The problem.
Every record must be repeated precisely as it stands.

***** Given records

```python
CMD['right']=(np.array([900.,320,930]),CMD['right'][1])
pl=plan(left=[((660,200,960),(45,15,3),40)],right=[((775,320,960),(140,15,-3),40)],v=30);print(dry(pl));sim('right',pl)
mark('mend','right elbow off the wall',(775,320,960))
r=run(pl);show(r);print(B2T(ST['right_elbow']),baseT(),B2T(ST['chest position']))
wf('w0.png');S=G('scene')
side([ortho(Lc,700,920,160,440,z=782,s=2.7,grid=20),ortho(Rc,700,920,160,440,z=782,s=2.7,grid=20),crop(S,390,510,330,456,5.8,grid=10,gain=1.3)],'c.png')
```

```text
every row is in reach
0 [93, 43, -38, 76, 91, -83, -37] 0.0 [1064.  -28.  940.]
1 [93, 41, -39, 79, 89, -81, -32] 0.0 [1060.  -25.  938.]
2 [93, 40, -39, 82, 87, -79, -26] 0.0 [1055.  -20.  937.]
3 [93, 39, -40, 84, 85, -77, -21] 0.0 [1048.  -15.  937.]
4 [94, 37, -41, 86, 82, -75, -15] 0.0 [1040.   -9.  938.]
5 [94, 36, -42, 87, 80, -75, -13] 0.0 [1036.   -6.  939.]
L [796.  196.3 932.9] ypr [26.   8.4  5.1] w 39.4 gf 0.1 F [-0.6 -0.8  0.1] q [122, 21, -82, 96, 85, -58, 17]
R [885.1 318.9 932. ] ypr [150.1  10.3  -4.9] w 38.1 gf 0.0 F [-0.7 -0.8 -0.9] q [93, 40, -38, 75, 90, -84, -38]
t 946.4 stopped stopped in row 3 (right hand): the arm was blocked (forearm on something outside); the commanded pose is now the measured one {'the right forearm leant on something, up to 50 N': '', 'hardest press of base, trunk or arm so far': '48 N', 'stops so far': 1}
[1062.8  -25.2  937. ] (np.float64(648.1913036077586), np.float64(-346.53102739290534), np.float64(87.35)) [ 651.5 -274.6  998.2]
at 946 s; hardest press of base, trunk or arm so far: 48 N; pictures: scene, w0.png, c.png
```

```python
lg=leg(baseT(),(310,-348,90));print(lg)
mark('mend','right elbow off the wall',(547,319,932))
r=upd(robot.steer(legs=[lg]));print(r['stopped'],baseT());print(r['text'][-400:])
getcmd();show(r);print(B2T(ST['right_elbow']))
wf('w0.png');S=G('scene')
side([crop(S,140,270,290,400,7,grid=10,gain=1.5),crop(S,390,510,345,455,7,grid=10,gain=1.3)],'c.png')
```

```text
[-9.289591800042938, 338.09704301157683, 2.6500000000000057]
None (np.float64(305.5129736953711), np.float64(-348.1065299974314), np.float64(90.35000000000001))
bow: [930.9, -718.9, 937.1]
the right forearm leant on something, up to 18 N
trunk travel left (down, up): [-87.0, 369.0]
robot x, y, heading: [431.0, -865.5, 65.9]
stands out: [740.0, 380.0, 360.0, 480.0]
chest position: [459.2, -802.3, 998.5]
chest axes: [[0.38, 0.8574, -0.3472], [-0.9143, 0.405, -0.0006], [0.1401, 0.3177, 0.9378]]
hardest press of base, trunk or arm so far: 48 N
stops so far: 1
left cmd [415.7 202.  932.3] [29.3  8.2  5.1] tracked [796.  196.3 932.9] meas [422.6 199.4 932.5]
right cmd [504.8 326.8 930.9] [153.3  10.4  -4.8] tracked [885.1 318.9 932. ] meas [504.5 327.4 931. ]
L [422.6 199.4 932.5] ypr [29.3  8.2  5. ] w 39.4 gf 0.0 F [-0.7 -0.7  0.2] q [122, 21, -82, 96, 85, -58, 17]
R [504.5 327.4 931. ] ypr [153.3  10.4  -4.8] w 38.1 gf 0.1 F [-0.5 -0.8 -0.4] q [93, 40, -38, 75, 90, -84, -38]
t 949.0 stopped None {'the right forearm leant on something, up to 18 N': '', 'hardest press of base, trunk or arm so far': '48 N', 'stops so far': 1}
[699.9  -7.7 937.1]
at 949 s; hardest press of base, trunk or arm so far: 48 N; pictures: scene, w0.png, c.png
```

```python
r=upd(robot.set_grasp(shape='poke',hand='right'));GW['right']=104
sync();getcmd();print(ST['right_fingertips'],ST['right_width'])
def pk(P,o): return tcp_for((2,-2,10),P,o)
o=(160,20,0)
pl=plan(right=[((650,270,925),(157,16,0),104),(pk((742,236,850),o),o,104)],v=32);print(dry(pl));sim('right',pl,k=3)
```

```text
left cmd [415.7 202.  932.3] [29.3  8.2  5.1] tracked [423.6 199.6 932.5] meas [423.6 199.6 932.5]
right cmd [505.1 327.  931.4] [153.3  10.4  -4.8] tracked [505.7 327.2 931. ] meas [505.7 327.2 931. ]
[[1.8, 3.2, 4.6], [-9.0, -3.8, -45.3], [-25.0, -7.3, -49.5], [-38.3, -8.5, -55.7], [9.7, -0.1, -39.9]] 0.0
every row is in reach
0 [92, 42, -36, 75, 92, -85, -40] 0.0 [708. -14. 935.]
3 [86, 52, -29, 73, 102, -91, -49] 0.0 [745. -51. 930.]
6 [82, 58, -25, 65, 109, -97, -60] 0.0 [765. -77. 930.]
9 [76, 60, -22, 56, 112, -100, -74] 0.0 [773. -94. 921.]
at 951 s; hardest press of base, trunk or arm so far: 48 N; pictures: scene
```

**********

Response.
```python
CMD['right']=(np.array([900.,320,930]),CMD['right'][1])
pl=plan(left=[((660,200,960),(45,15,3),40)],right=[((775,320,960),(140,15,-3),40)],v=30);print(dry(pl));sim('right',pl)
mark('mend','right elbow off the wall',(775,320,960))
r=run(pl);show(r);print(B2T(ST['right_elbow']),baseT(),B2T(ST['chest position']))
wf('w0.png');S=G('scene')
side([ortho(Lc,700,920,160,440,z=782,s=2.7,grid=20),ortho(Rc,700,920,160,440,z=782,s=2.7,grid=20),crop(S,390,510,330,456,5.8,grid=10,gain=1.3)],'c.png')
```

```text
every row is in reach
0 [93, 43, -38, 76, 91, -83, -37] 0.0 [1064.  -28.  940.]
1 [93, 41, -39, 79, 89, -81, -32] 0.0 [1060.  -25.  938.]
2 [93, 40, -39, 82, 87, -79, -26] 0.0 [1055.  -20.  937.]
3 [93, 39, -40, 84, 85, -77, -21] 0.0 [1048.  -15.  937.]
4 [94, 37, -41, 86, 82, -75, -15] 0.0 [1040.   -9.  938.]
5 [94, 36, -42, 87, 80, -75, -13] 0.0 [1036.   -6.  939.]
L [796.  196.3 932.9] ypr [26.   8.4  5.1] w 39.4 gf 0.1 F [-0.6 -0.8  0.1] q [122, 21, -82, 96, 85, -58, 17]
R [885.1 318.9 932. ] ypr [150.1  10.3  -4.9] w 38.1 gf 0.0 F [-0.7 -0.8 -0.9] q [93, 40, -38, 75, 90, -84, -38]
t 946.4 stopped stopped in row 3 (right hand): the arm was blocked (forearm on something outside); the commanded pose is now the measured one {'the right forearm leant on something, up to 50 N': '', 'hardest press of base, trunk or arm so far': '48 N', 'stops so far': 1}
[1062.8  -25.2  937. ] (np.float64(648.1913036077586), np.float64(-346.53102739290534), np.float64(87.35)) [ 651.5 -274.6  998.2]
at 946 s; hardest press of base, trunk or arm so far: 48 N; pictures: scene, w0.png, c.png
```

```python
lg=leg(baseT(),(310,-348,90));print(lg)
mark('mend','right elbow off the wall',(547,319,932))
r=upd(robot.steer(legs=[lg]));print(r['stopped'],baseT());print(r['text'][-400:])
getcmd();show(r);print(B2T(ST['right_elbow']))
wf('w0.png');S=G('scene')
side([crop(S,140,270,290,400,7,grid=10,gain=1.5),crop(S,390,510,345,455,7,grid=10,gain=1.3)],'c.png')
```

```text
[-9.289591800042938, 338.09704301157683, 2.6500000000000057]
None (np.float64(305.5129736953711), np.float64(-348.1065299974314), np.float64(90.35000000000001))
bow: [930.9, -718.9, 937.1]
the right forearm leant on something, up to 18 N
trunk travel left (down, up): [-87.0, 369.0]
robot x, y, heading: [431.0, -865.5, 65.9]
stands out: [740.0, 380.0, 360.0, 480.0]
chest position: [459.2, -802.3, 998.5]
chest axes: [[0.38, 0.8574, -0.3472], [-0.9143, 0.405, -0.0006], [0.1401, 0.3177, 0.9378]]
hardest press of base, trunk or arm so far: 48 N
stops so far: 1
left cmd [415.7 202.  932.3] [29.3  8.2  5.1] tracked [796.  196.3 932.9] meas [422.6 199.4 932.5]
right cmd [504.8 326.8 930.9] [153.3  10.4  -4.8] tracked [885.1 318.9 932. ] meas [504.5 327.4 931. ]
L [422.6 199.4 932.5] ypr [29.3  8.2  5. ] w 39.4 gf 0.0 F [-0.7 -0.7  0.2] q [122, 21, -82, 96, 85, -58, 17]
R [504.5 327.4 931. ] ypr [153.3  10.4  -4.8] w 38.1 gf 0.1 F [-0.5 -0.8 -0.4] q [93, 40, -38, 75, 90, -84, -38]
t 949.0 stopped None {'the right forearm leant on something, up to 18 N': '', 'hardest press of base, trunk or arm so far': '48 N', 'stops so far': 1}
[699.9  -7.7 937.1]
at 949 s; hardest press of base, trunk or arm so far: 48 N; pictures: scene, w0.png, c.png
```

```python
r=upd(robot.set_grasp(shape='poke',hand='right'));GW['right']=104
sync();getcmd();print(ST['right_fingertips'],ST['right_width'])
def pk(P,o): return tcp_for((2,-2,10),P,o)
o=(160,20,0)
pl=plan(right=[((650,270,925),(157,16,0),104),(pk((742,236,850),o),o,104)],v=32);print(dry(pl));sim('right',pl,k=3)
```

```text
left cmd [415.7 202.  932.3] [29.3  8.2  5.1] tracked [423.6 199.6 932.5] meas [423.6 199.6 932.5]
right cmd [505.1 327.  931.4] [153.3  10.4  -4.8] tracked [505.7 327.2 931. ] meas [505.7 327.2 931. ]
[[1.8, 3.2, 4.6], [-9.0, -3.8, -45.3], [-25.0, -7.3, -49.5], [-38.3, -8.5, -55.7], [9.7, -0.1, -39.9]] 0.0
every row is in reach
0 [92, 42, -36, 75, 92, -85, -40] 0.0 [708. -14. 935.]
3 [86, 52, -29, 73, 102, -91, -49] 0.0 [745. -51. 930.]
6 [82, 58, -25, 65, 109, -97, -60] 0.0 [765. -77. 930.]
9 [76, 60, -22, 56, 112, -100, -74] 0.0 [773. -94. 921.]
at 951 s; hardest press of base, trunk or arm so far: 48 N; pictures: scene
```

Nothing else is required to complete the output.